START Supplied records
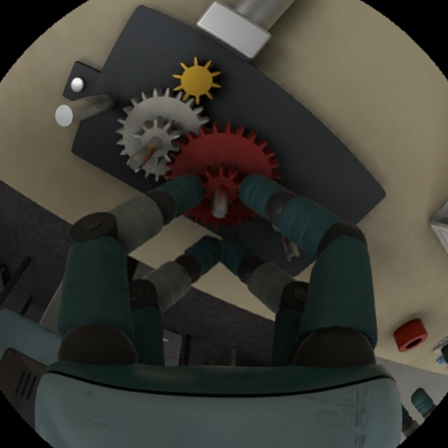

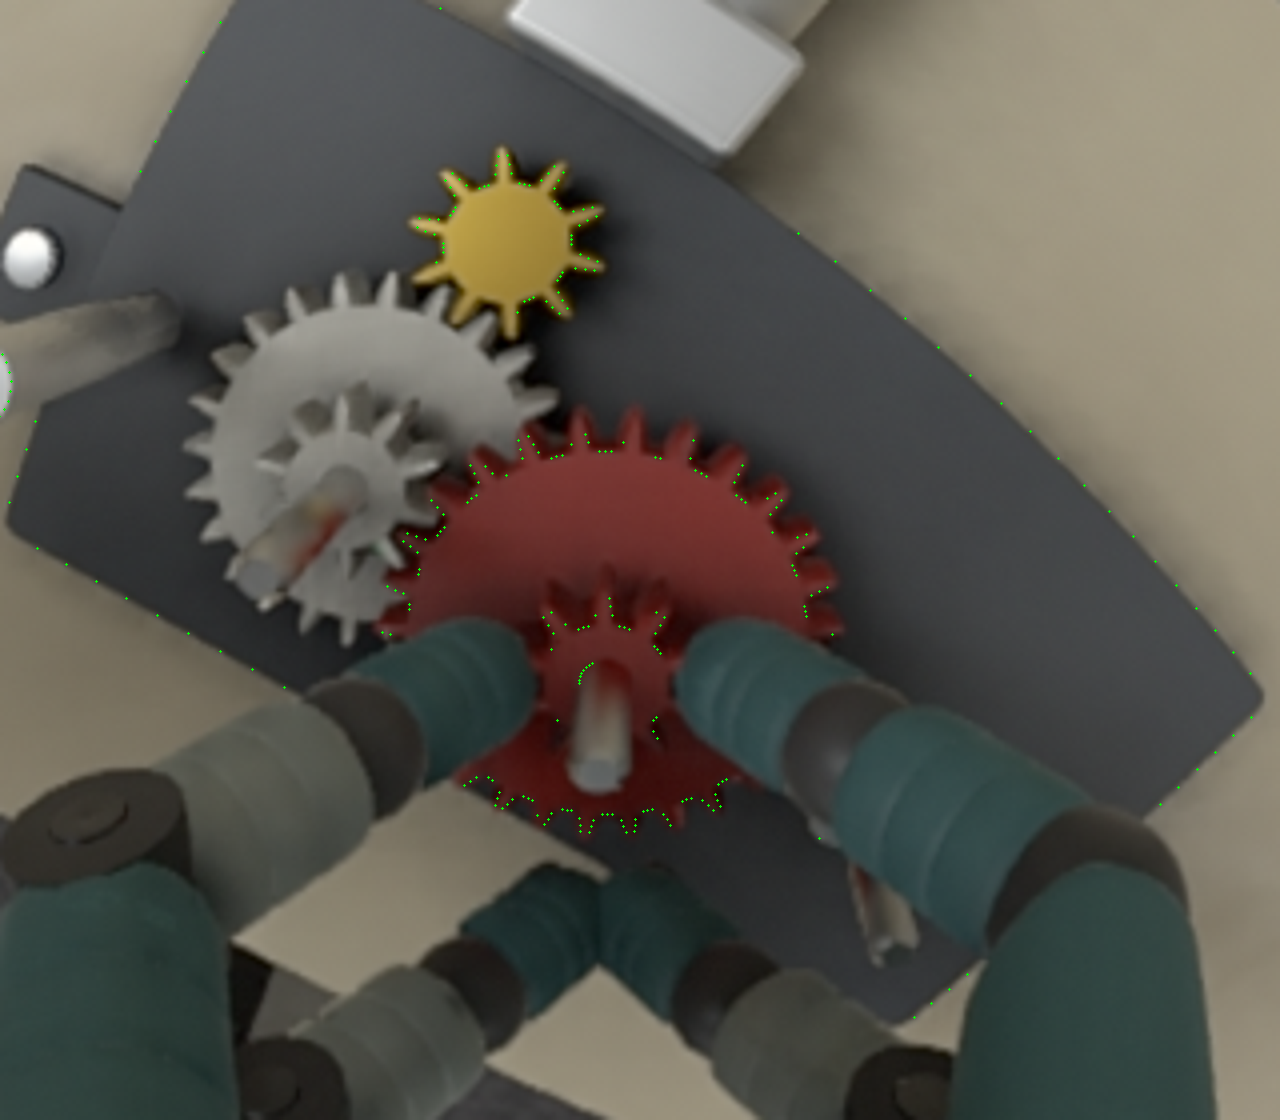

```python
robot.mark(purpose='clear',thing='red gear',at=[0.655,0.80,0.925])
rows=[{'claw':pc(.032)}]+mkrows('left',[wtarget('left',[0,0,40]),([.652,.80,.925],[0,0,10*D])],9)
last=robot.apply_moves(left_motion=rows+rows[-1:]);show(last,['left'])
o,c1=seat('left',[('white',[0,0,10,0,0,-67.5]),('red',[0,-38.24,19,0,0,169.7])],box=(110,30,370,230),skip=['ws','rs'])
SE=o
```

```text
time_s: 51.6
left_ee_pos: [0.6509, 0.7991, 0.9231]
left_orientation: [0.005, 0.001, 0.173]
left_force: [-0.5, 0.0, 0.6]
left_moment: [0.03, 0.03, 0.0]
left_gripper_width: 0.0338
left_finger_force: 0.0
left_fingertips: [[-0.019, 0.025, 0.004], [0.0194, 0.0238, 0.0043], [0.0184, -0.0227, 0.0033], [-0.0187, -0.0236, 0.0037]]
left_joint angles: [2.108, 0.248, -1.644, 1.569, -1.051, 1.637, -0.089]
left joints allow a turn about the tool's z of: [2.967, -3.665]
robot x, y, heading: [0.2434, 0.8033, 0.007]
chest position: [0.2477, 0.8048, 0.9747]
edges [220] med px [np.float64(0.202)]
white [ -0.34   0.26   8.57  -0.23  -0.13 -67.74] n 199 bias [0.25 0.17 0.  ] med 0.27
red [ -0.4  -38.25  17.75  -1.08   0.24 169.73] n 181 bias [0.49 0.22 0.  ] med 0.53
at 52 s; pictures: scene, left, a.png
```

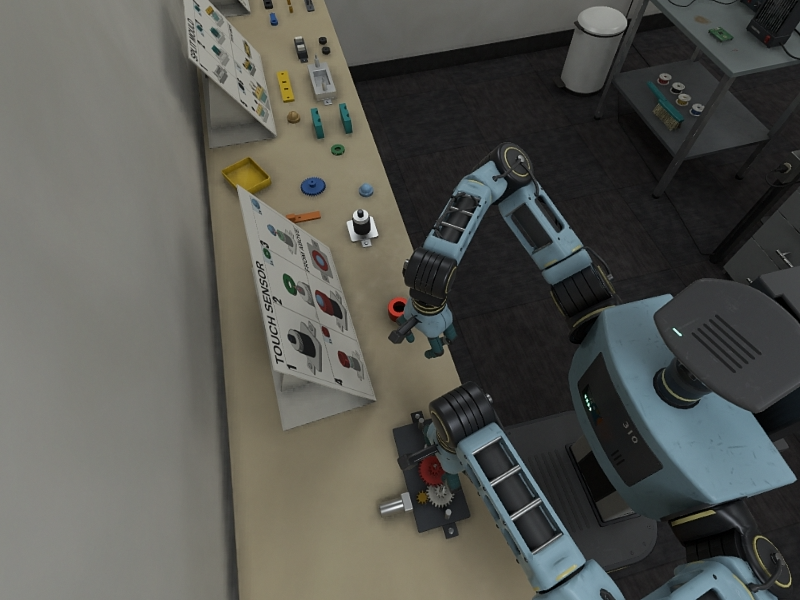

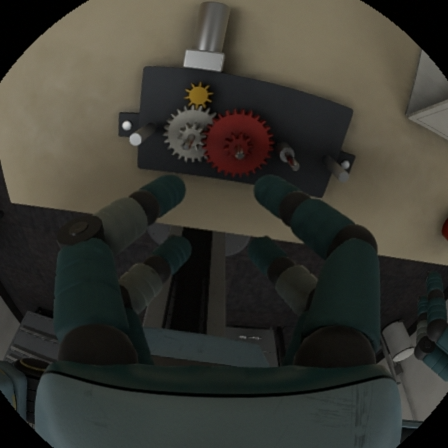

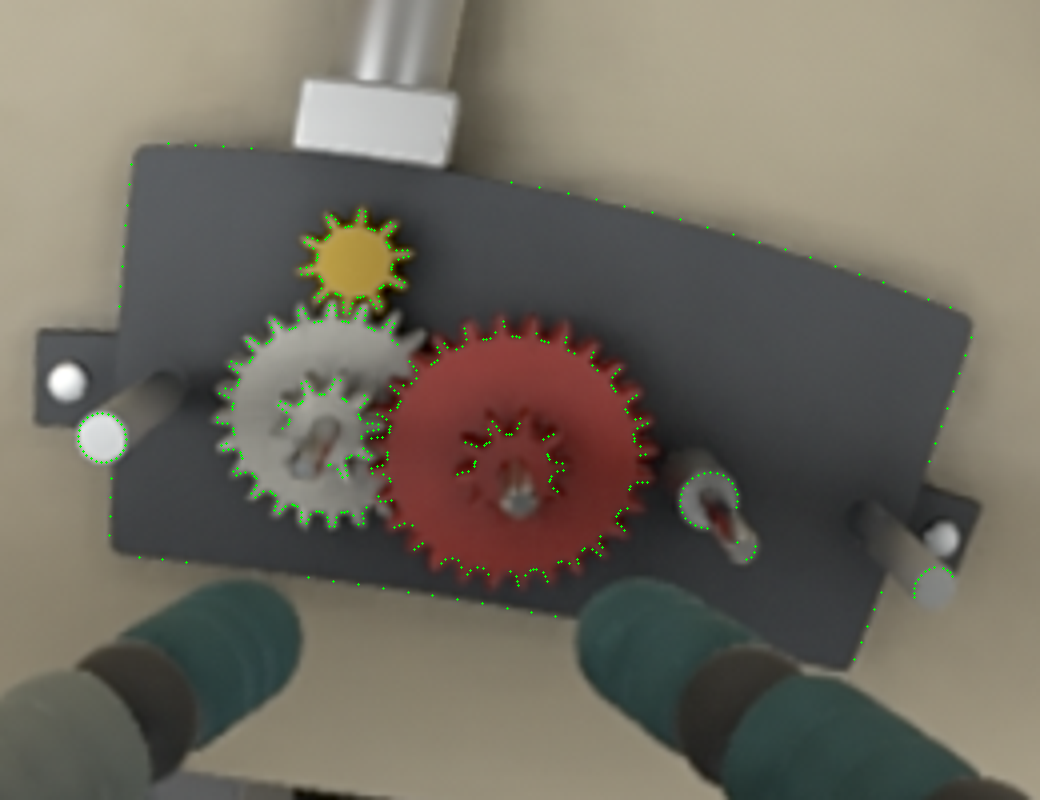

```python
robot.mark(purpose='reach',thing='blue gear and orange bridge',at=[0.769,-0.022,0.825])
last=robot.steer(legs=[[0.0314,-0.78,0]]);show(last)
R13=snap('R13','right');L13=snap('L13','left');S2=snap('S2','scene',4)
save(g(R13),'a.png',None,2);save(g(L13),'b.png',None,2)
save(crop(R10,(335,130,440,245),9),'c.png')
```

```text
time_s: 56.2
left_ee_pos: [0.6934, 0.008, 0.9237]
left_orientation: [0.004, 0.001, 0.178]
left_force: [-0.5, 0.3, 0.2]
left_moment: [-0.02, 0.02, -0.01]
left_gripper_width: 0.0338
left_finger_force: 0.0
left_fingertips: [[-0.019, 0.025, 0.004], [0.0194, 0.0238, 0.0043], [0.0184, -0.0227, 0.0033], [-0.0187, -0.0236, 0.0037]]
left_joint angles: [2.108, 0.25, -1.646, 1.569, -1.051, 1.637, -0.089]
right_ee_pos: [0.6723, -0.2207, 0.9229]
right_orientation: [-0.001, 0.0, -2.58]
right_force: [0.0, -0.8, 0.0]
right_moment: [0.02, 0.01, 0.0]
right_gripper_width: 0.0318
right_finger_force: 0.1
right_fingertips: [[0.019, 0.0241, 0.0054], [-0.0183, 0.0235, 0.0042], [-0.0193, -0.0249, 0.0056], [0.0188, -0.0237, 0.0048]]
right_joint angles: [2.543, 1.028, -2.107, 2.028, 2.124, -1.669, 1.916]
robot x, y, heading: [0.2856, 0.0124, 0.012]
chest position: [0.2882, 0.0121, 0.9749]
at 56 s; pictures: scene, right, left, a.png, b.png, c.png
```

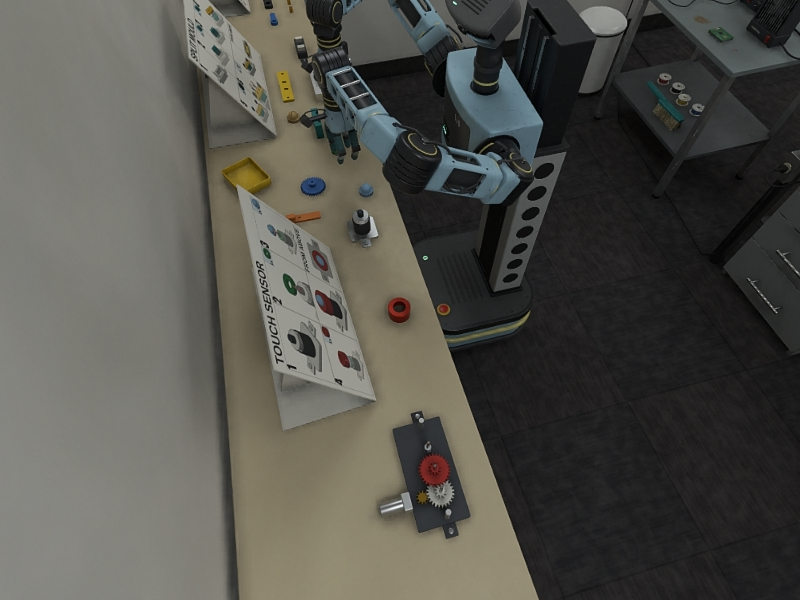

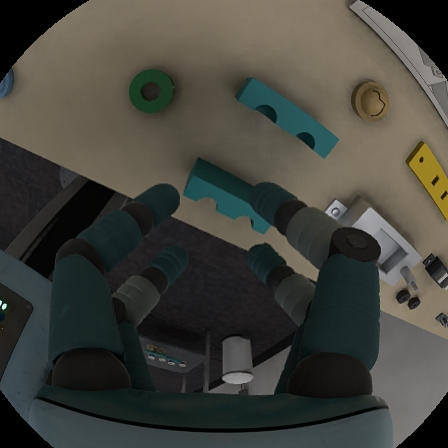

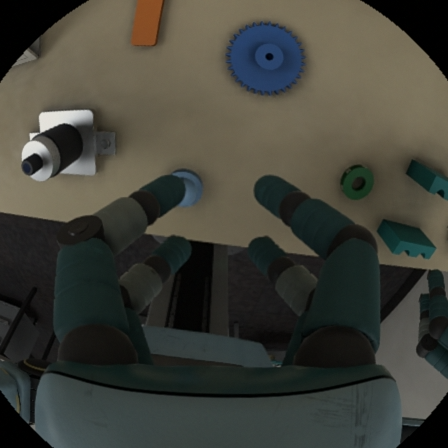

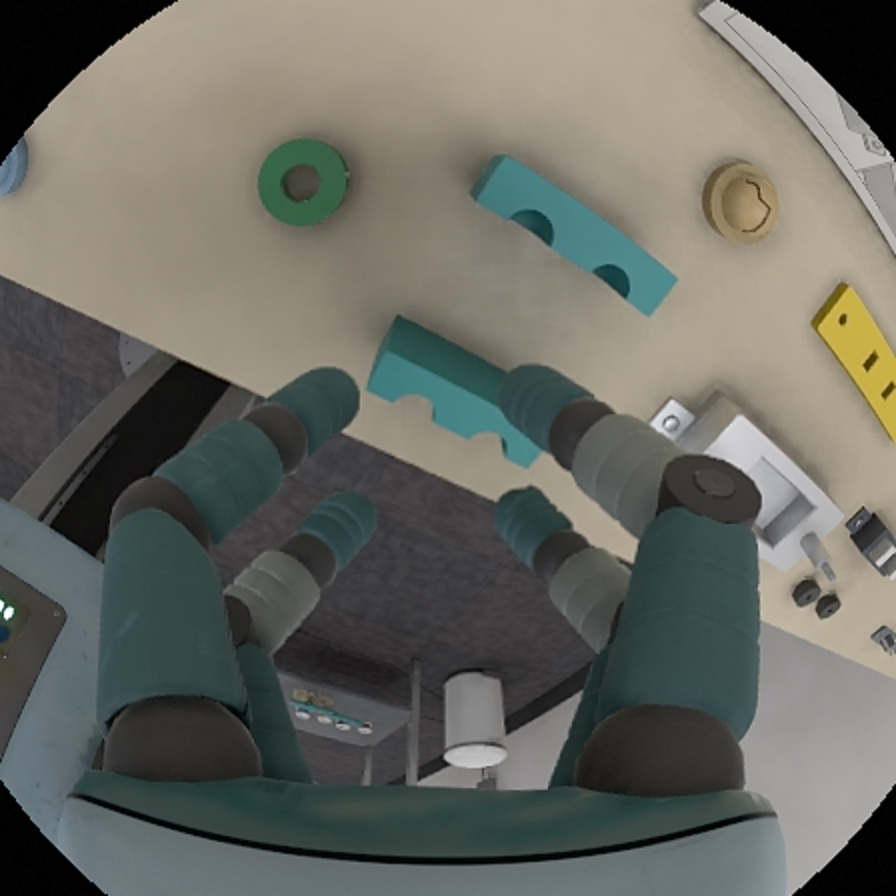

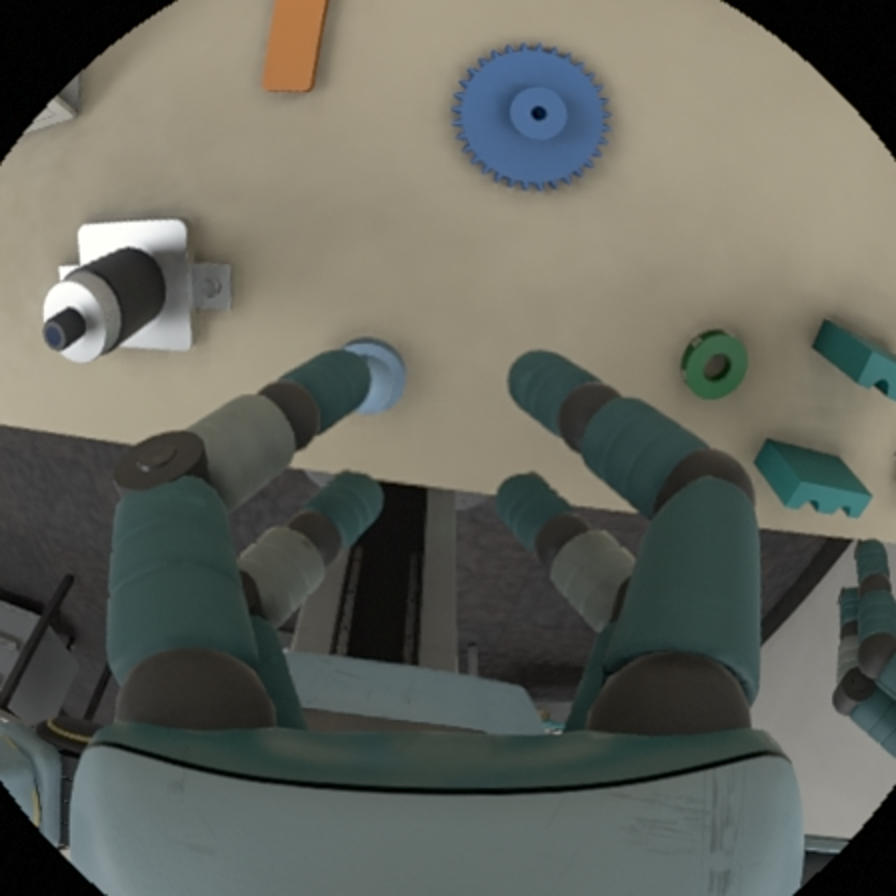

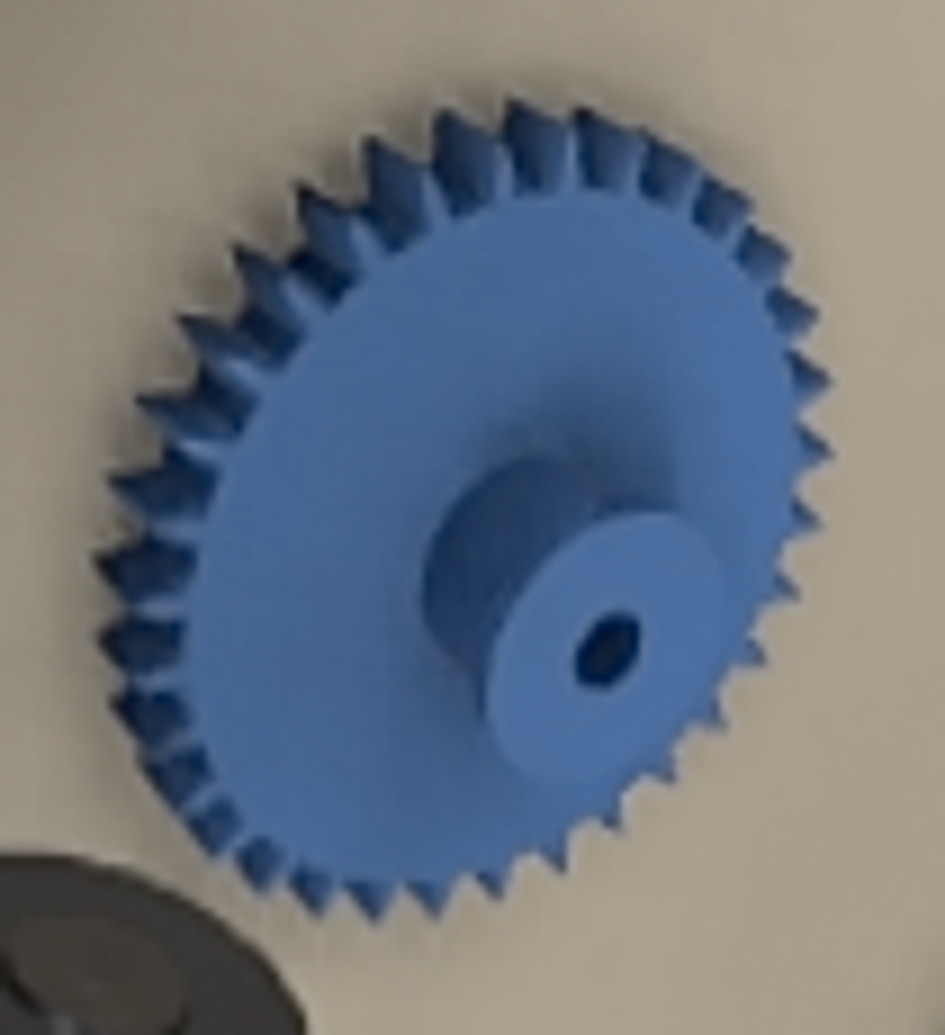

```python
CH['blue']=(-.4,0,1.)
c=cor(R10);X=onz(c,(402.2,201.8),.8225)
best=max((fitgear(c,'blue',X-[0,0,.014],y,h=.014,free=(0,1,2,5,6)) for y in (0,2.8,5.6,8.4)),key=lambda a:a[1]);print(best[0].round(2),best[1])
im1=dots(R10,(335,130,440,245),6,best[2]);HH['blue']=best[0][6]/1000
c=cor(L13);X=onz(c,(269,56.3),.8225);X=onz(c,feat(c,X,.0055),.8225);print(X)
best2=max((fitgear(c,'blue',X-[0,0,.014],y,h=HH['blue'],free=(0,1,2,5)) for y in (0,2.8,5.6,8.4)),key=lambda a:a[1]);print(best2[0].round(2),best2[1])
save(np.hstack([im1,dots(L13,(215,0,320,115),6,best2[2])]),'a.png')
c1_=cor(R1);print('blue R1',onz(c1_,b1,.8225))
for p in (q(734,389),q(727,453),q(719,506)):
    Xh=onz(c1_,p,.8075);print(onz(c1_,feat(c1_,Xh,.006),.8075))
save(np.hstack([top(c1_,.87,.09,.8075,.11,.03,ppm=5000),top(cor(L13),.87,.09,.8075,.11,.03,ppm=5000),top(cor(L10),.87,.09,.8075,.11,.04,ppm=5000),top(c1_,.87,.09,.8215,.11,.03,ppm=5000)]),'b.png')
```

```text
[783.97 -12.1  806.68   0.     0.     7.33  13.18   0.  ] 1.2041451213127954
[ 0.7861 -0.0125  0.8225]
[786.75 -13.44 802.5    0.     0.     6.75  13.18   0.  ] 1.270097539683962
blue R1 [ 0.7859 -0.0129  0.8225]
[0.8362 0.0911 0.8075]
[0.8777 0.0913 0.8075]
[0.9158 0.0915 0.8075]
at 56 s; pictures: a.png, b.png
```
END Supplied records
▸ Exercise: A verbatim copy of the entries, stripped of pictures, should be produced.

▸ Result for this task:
```python
robot.mark(purpose='clear',thing='red gear',at=[0.655,0.80,0.925])
rows=[{'claw':pc(.032)}]+mkrows('left',[wtarget('left',[0,0,40]),([.652,.80,.925],[0,0,10*D])],9)
last=robot.apply_moves(left_motion=rows+rows[-1:]);show(last,['left'])
o,c1=seat('left',[('white',[0,0,10,0,0,-67.5]),('red',[0,-38.24,19,0,0,169.7])],box=(110,30,370,230),skip=['ws','rs'])
SE=o
```

```text
time_s: 51.6
left_ee_pos: [0.6509, 0.7991, 0.9231]
left_orientation: [0.005, 0.001, 0.173]
left_force: [-0.5, 0.0, 0.6]
left_moment: [0.03, 0.03, 0.0]
left_gripper_width: 0.0338
left_finger_force: 0.0
left_fingertips: [[-0.019, 0.025, 0.004], [0.0194, 0.0238, 0.0043], [0.0184, -0.0227, 0.0033], [-0.0187, -0.0236, 0.0037]]
left_joint angles: [2.108, 0.248, -1.644, 1.569, -1.051, 1.637, -0.089]
left joints allow a turn about the tool's z of: [2.967, -3.665]
robot x, y, heading: [0.2434, 0.8033, 0.007]
chest position: [0.2477, 0.8048, 0.9747]
edges [220] med px [np.float64(0.202)]
white [ -0.34   0.26   8.57  -0.23  -0.13 -67.74] n 199 bias [0.25 0.17 0.  ] med 0.27
red [ -0.4  -38.25  17.75  -1.08   0.24 169.73] n 181 bias [0.49 0.22 0.  ] med 0.53
at 52 s; pictures: scene, left, a.png
```




```python
robot.mark(purpose='reach',thing='blue gear and orange bridge',at=[0.769,-0.022,0.825])
last=robot.steer(legs=[[0.0314,-0.78,0]]);show(last)
R13=snap('R13','right');L13=snap('L13','left');S2=snap('S2','scene',4)
save(g(R13),'a.png',None,2);save(g(L13),'b.png',None,2)
save(crop(R10,(335,130,440,245),9),'c.png')
```

```text
time_s: 56.2
left_ee_pos: [0.6934, 0.008, 0.9237]
left_orientation: [0.004, 0.001, 0.178]
left_force: [-0.5, 0.3, 0.2]
left_moment: [-0.02, 0.02, -0.01]
left_gripper_width: 0.0338
left_finger_force: 0.0
left_fingertips: [[-0.019, 0.025, 0.004], [0.0194, 0.0238, 0.0043], [0.0184, -0.0227, 0.0033], [-0.0187, -0.0236, 0.0037]]
left_joint angles: [2.108, 0.25, -1.646, 1.569, -1.051, 1.637, -0.089]
right_ee_pos: [0.6723, -0.2207, 0.9229]
right_orientation: [-0.001, 0.0, -2.58]
right_force: [0.0, -0.8, 0.0]
right_moment: [0.02, 0.01, 0.0]
right_gripper_width: 0.0318
right_finger_force: 0.1
right_fingertips: [[0.019, 0.0241, 0.0054], [-0.0183, 0.0235, 0.0042], [-0.0193, -0.0249, 0.0056], [0.0188, -0.0237, 0.0048]]
right_joint angles: [2.543, 1.028, -2.107, 2.028, 2.124, -1.669, 1.916]
robot x, y, heading: [0.2856, 0.0124, 0.012]
chest position: [0.2882, 0.0121, 0.9749]
at 56 s; pictures: scene, right, left, a.png, b.png, c.png
```







```python
CH['blue']=(-.4,0,1.)
c=cor(R10);X=onz(c,(402.2,201.8),.8225)
best=max((fitgear(c,'blue',X-[0,0,.014],y,h=.014,free=(0,1,2,5,6)) for y in (0,2.8,5.6,8.4)),key=lambda a:a[1]);print(best[0].round(2),best[1])
im1=dots(R10,(335,130,440,245),6,best[2]);HH['blue']=best[0][6]/1000
c=cor(L13);X=onz(c,(269,56.3),.8225);X=onz(c,feat(c,X,.0055),.8225);print(X)
best2=max((fitgear(c,'blue',X-[0,0,.014],y,h=HH['blue'],free=(0,1,2,5)) for y in (0,2.8,5.6,8.4)),key=lambda a:a[1]);print(best2[0].round(2),best2[1])
save(np.hstack([im1,dots(L13,(215,0,320,115),6,best2[2])]),'a.png')
c1_=cor(R1);print('blue R1',onz(c1_,b1,.8225))
for p in (q(734,389),q(727,453),q(719,506)):
    Xh=onz(c1_,p,.8075);print(onz(c1_,feat(c1_,Xh,.006),.8075))
save(np.hstack([top(c1_,.87,.09,.8075,.11,.03,ppm=5000),top(cor(L13),.87,.09,.8075,.11,.03,ppm=5000),top(cor(L10),.87,.09,.8075,.11,.04,ppm=5000),top(c1_,.87,.09,.8215,.11,.03,ppm=5000)]),'b.png')
```

```text
[783.97 -12.1  806.68   0.     0.     7.33  13.18   0.  ] 1.2041451213127954
[ 0.7861 -0.0125  0.8225]
[786.75 -13.44 802.5    0.     0.     6.75  13.18   0.  ] 1.270097539683962
blue R1 [ 0.7859 -0.0129  0.8225]
[0.8362 0.0911 0.8075]
[0.8777 0.0913 0.8075]
[0.9158 0.0915 0.8075]
at 56 s; pictures: a.png, b.png
```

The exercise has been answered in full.